Ungarn wirft Deutschlands Botschafterin Julia Gross Einmischung in interne Angelegenheiten vor. Die Äußerungen der Diplomatin lösen diplomatische Verstimmungen aus.

Nach Berichten über kritische Äußerungen zum Vorgehen der ungarischen Regierung hat Ungarn die deutsche Botschafterin in Budapest einbestellt. Julia Gross habe sich auf eine „schwerwiegende“ Art und Weise in interne ungarische Angelegenheiten eingemischt, teilte der ungarische Außenminister Peter Szijjarto am Donnerstag im Onlinedienst Facebook mit.

„Wir erwarten von den Botschaftern, die in unserem Land dienen, in allen Fällen Respekt. Daher sind die Äußerungen der Botschafterin absolut unakzeptabel“, fügte er hinzu.

Grund für den Schritt seien Äußerungen der Diplomatin, Ungarn untergrabe das Vertrauen in seine EU- und Nato-Partner. Dies sei „inakzeptabel“ und ein Angriff auf die Souveränität Ungarns, sagte Szijjarto. Die Äußerungen fielen in einer Rede, die die Botschafterin am Mittwochabend zum Tag der Deutschen Einheit hielt. Es gebe eine „ganze Serie von Vorfällen, Theorien, Maßnahmen und Provokationen, die (…) Zweifel an der Vertrauenswürdigkeit Ungarns aufkommen lassen“, sagte sie laut ungarischen Medienberichten.STERN PAID Kommentar Wahl Ungarn 11.50

Kritik an Viktor Orbans Vorgehen

Gross kritisierte den Berichten zufolge vor allem die Reisen des ungarischen Regierungschefs Viktor Orban in die Ukraine, Russland, China und die USA, die Orban selbst als „Friedensmission“ bezeichnet hatte. Der Premier hatte mit seiner Reise gleich zu Beginn der ungarischen Ratspräsidentschaft am 1. Juli die EU-Partner massiv verärgert. Orban traf neben dem russischen Präsidenten Wladimir Putin und Ex-US-Präsident Donald Trump auch den chinesischen Staatschef Xi Jinping.
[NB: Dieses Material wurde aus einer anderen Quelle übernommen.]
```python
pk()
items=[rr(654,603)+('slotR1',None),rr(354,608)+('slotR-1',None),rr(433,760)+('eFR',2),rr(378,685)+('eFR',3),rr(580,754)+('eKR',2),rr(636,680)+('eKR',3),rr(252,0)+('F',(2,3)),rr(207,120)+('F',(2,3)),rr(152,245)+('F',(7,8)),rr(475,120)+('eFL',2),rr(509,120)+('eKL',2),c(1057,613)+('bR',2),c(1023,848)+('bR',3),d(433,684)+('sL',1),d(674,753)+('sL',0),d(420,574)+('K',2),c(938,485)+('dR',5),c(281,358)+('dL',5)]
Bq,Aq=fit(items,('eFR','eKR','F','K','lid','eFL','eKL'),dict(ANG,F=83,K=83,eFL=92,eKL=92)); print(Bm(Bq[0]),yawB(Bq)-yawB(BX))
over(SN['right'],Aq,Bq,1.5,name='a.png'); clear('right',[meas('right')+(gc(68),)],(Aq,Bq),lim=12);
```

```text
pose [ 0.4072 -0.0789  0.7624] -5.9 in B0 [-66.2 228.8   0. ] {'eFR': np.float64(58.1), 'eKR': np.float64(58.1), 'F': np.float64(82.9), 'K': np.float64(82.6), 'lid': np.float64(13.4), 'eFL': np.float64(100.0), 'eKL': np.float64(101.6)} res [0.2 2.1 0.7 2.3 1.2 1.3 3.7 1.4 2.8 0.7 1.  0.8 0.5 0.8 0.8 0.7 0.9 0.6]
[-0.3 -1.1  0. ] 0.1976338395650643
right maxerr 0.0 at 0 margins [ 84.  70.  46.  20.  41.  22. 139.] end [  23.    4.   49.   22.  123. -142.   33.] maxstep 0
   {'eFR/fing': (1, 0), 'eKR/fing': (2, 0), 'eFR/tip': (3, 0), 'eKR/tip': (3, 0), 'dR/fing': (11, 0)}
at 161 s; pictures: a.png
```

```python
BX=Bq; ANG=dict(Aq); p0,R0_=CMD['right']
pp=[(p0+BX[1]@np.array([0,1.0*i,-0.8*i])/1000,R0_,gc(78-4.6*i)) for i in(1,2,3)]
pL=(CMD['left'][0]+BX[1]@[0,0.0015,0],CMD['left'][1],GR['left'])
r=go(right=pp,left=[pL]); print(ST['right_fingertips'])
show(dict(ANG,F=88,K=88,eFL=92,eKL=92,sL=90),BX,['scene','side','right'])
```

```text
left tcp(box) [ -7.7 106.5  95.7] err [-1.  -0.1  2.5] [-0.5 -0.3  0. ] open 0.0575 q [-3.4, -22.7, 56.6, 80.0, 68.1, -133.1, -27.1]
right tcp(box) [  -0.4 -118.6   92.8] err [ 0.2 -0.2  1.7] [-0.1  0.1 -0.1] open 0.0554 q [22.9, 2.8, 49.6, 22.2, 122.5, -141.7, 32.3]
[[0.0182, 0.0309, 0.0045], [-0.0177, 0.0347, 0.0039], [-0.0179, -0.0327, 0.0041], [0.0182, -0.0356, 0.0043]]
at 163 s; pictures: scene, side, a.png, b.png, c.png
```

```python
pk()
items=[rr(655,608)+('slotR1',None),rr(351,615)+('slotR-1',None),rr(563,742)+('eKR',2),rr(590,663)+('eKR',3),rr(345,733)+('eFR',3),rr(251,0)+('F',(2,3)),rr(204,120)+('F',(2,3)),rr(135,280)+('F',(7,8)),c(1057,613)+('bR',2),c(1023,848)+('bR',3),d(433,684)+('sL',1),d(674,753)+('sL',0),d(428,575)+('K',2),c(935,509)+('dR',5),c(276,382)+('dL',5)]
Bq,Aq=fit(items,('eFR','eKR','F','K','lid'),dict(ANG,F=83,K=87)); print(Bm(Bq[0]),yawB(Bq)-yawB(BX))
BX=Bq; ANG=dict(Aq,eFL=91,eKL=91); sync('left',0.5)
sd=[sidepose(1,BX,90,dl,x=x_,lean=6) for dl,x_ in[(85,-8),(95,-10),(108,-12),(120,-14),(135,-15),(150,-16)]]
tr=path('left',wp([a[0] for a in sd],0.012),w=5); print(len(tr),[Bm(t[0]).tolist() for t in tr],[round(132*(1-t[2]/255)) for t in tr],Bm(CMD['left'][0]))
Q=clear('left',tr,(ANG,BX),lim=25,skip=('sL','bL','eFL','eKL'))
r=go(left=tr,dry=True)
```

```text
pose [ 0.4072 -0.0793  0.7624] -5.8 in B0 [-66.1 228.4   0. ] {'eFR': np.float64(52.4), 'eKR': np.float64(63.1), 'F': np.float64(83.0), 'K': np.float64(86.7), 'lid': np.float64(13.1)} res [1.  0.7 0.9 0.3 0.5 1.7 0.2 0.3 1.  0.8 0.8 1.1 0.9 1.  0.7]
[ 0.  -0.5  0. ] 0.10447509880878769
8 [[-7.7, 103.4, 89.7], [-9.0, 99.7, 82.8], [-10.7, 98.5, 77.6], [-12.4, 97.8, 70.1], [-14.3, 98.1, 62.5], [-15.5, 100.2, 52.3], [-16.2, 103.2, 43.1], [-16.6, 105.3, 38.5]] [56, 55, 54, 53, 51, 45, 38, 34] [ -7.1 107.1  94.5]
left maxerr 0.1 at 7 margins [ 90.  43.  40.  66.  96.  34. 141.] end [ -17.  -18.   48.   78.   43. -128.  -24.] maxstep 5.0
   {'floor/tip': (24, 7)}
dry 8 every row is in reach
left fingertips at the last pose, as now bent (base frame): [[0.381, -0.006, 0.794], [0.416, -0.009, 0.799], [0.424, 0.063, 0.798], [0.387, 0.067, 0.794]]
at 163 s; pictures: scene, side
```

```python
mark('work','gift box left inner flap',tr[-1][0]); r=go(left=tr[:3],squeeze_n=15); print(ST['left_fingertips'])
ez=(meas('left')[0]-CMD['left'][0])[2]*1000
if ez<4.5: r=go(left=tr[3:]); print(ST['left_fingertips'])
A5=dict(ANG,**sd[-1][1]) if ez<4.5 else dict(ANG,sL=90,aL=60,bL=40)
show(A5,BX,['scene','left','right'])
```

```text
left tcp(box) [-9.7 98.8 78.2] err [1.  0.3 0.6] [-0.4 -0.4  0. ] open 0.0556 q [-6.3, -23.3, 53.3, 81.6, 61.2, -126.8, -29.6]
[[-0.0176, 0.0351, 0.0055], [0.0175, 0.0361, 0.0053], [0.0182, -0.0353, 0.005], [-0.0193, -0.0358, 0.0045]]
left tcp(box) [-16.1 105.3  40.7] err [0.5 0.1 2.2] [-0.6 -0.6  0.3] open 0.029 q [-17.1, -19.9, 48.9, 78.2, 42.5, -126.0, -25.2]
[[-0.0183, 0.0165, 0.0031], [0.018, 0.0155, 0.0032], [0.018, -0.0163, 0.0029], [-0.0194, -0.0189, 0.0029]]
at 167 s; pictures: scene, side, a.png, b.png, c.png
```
Gross soll zudem Ungarns Blockade der Aufnahme Finnlands und Schwedens in die Nato als „Farce“ bezeichnet haben. Sie gehe davon aus, dass sich die ungarischen Wähler unabhängig von ihrer politischen Überzeugung zunehmend fragten, inwieweit ihre Regierung noch ihren Interessen diene und ihr Leben verbessere, sagte die Botschafterin den Berichten zufolge weiter.

„Ungarn befindet sich auf einem Weg, der es von seinen Freunden entfernt“, sagte Gross dabei vor Diplomaten und Vertretern von Nicht-Regierungsorganisationen. Ranghohe ungarische Regierungsvertreter waren bei der Rede nicht anwesend.

Schon länger Spannungen zwischen Deutschland und Ungarn

Bereits im Juli war die ungarische Absage eines Besuchs von Außenministerin Annalena Baerbock (Grüne) in Budapest als Ausdruck der Spannungen zwischen Berlin und Budapest gewertet worden.

Ungarn hat derzeit die EU-Ratspräsidentschaft inne, doch die rechtspopulistische Regierung in Budapest agiert weitgehend isoliert. Mehrfach verzögerte Ungarn Hilfszahlungen an die Ukraine. Auch bei der EU-Kommission steht Orban wegen Verstößen gegen die Rechtsstaatlichkeit im Umgang mit Justiz, Wissenschaft und Medien in der Kritik. Erst am Donnerstag hatte die Brüsseler Behörde das Land deshalb erneut vor dem Europäischen Gerichtshof verklagt.